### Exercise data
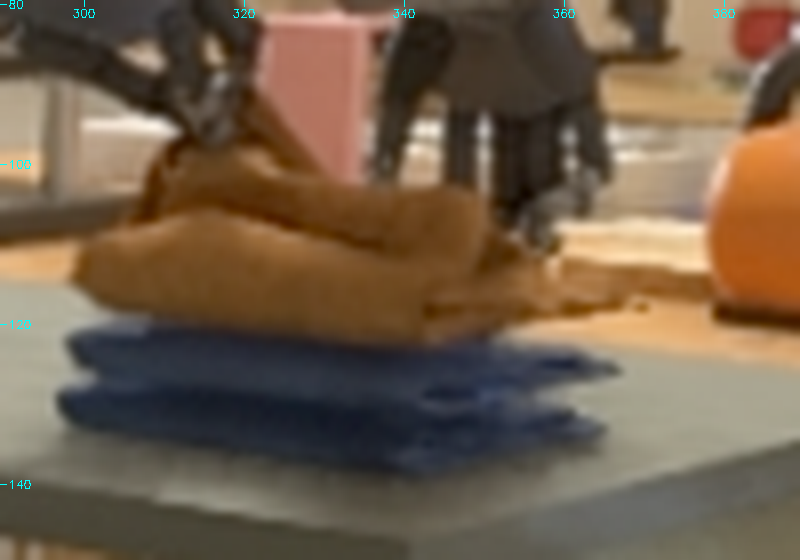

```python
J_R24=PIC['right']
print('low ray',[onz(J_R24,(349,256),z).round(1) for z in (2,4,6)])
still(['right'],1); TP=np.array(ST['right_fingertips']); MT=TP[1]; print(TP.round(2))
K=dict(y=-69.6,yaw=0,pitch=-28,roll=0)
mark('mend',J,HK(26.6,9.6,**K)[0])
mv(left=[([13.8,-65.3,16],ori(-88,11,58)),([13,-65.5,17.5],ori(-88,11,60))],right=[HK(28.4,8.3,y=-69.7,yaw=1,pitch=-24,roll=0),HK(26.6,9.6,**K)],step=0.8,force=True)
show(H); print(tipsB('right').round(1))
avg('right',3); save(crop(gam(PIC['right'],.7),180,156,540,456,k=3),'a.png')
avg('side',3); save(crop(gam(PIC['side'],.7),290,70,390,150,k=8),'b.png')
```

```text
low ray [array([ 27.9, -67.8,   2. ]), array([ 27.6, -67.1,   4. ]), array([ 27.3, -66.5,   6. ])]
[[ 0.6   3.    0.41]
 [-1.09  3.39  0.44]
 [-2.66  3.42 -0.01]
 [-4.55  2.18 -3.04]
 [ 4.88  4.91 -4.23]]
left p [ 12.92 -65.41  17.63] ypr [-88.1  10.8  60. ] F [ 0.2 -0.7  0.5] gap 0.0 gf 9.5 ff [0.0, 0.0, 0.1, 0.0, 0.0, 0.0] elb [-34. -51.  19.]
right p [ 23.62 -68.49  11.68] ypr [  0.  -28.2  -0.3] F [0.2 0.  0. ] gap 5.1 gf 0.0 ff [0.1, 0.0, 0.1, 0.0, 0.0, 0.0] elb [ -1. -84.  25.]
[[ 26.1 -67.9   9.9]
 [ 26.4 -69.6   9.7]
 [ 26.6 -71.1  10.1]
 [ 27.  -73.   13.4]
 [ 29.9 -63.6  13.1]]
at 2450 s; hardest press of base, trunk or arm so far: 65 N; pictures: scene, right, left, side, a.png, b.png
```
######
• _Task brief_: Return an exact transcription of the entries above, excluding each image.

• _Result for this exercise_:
```python
J_R24=PIC['right']
print('low ray',[onz(J_R24,(349,256),z).round(1) for z in (2,4,6)])
still(['right'],1); TP=np.array(ST['right_fingertips']); MT=TP[1]; print(TP.round(2))
K=dict(y=-69.6,yaw=0,pitch=-28,roll=0)
mark('mend',J,HK(26.6,9.6,**K)[0])
mv(left=[([13.8,-65.3,16],ori(-88,11,58)),([13,-65.5,17.5],ori(-88,11,60))],right=[HK(28.4,8.3,y=-69.7,yaw=1,pitch=-24,roll=0),HK(26.6,9.6,**K)],step=0.8,force=True)
show(H); print(tipsB('right').round(1))
avg('right',3); save(crop(gam(PIC['right'],.7),180,156,540,456,k=3),'a.png')
avg('side',3); save(crop(gam(PIC['side'],.7),290,70,390,150,k=8),'b.png')
```

```text
low ray [array([ 27.9, -67.8,   2. ]), array([ 27.6, -67.1,   4. ]), array([ 27.3, -66.5,   6. ])]
[[ 0.6   3.    0.41]
 [-1.09  3.39  0.44]
 [-2.66  3.42 -0.01]
 [-4.55  2.18 -3.04]
 [ 4.88  4.91 -4.23]]
left p [ 12.92 -65.41  17.63] ypr [-88.1  10.8  60. ] F [ 0.2 -0.7  0.5] gap 0.0 gf 9.5 ff [0.0, 0.0, 0.1, 0.0, 0.0, 0.0] elb [-34. -51.  19.]
right p [ 23.62 -68.49  11.68] ypr [  0.  -28.2  -0.3] F [0.2 0.  0. ] gap 5.1 gf 0.0 ff [0.1, 0.0, 0.1, 0.0, 0.0, 0.0] elb [ -1. -84.  25.]
[[ 26.1 -67.9   9.9]
 [ 26.4 -69.6   9.7]
 [ 26.6 -71.1  10.1]
 [ 27.  -73.   13.4]
 [ 29.9 -63.6  13.1]]
at 2450 s; hardest press of base, trunk or arm so far: 65 N; pictures: scene, right, left, side, a.png, b.png
```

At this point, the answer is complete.